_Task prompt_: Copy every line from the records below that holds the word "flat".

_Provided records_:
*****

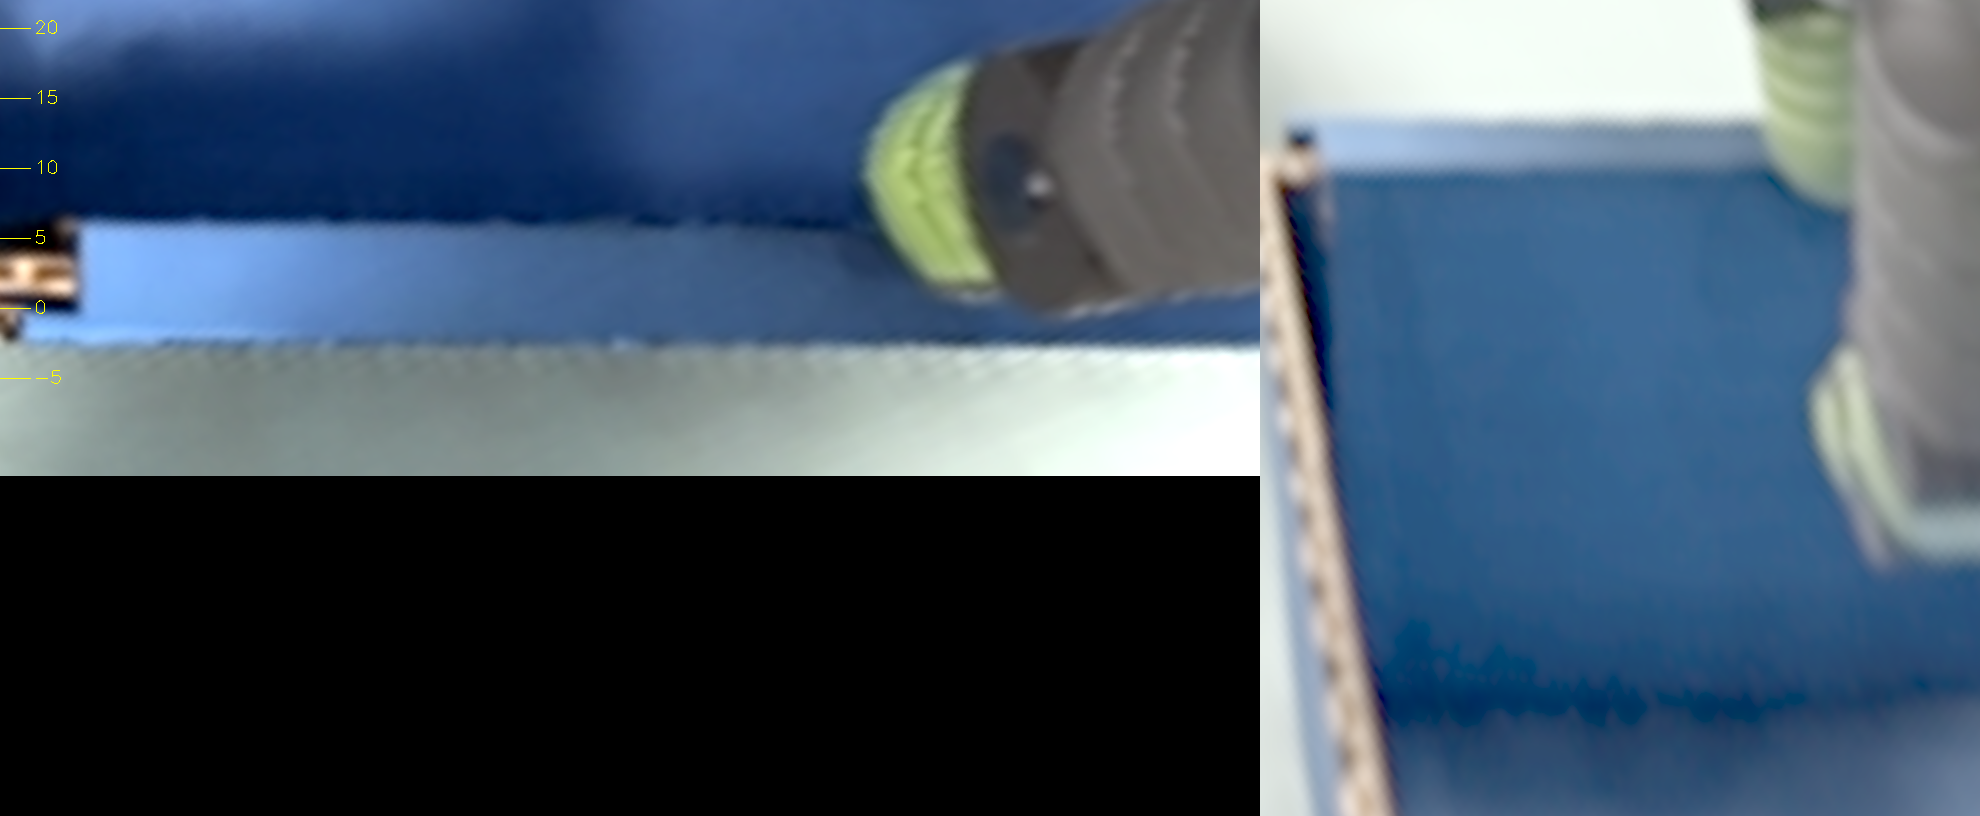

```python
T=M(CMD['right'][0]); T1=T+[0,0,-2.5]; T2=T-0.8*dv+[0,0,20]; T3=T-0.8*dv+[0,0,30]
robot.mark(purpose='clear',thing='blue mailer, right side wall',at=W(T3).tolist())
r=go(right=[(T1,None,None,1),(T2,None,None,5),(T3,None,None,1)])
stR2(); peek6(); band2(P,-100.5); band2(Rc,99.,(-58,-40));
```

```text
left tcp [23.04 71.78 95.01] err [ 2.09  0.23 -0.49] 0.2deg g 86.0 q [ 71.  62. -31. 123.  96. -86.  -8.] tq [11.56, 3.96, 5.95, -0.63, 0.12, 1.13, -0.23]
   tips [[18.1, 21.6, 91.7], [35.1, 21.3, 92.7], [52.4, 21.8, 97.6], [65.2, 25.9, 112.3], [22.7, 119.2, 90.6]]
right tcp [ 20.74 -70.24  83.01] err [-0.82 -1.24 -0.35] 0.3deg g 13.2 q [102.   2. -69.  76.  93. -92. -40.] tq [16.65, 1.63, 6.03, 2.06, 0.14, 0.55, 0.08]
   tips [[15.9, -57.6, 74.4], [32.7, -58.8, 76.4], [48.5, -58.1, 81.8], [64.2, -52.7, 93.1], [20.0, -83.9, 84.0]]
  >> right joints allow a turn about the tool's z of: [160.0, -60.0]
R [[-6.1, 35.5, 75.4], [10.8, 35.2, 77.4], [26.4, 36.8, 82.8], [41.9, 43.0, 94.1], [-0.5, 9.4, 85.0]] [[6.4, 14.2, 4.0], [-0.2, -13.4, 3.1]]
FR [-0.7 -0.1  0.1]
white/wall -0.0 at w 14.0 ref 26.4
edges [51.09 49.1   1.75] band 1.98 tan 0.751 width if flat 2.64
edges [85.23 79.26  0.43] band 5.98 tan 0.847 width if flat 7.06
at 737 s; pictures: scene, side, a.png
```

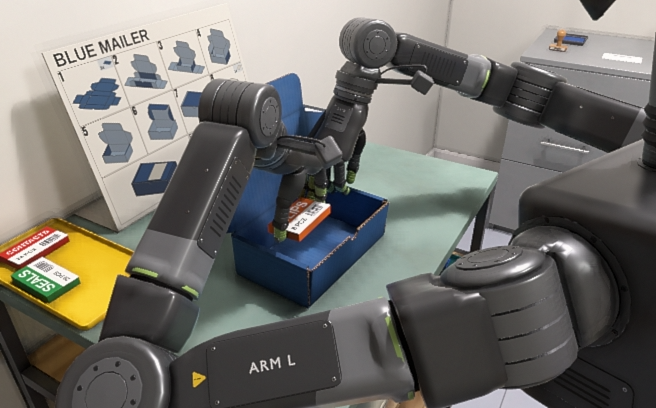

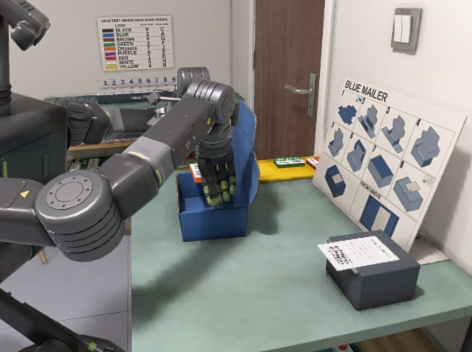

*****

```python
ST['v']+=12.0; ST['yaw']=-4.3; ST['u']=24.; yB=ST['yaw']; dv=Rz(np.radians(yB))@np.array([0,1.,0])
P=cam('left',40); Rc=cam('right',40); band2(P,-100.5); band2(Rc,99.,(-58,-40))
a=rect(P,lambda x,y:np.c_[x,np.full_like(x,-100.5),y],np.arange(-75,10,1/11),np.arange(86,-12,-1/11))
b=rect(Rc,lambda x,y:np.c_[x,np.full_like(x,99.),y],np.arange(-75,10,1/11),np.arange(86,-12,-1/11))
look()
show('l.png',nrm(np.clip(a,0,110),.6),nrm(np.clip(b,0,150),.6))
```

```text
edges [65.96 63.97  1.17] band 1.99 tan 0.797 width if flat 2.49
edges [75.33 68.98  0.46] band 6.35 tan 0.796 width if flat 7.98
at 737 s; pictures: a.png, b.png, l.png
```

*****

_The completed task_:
edges [51.09 49.1   1.75] band 1.98 tan 0.751 width if flat 2.64
edges [85.23 79.26  0.43] band 5.98 tan 0.847 width if flat 7.06
edges [65.96 63.97  1.17] band 1.99 tan 0.797 width if flat 2.49
edges [75.33 68.98  0.46] band 6.35 tan 0.796 width if flat 7.98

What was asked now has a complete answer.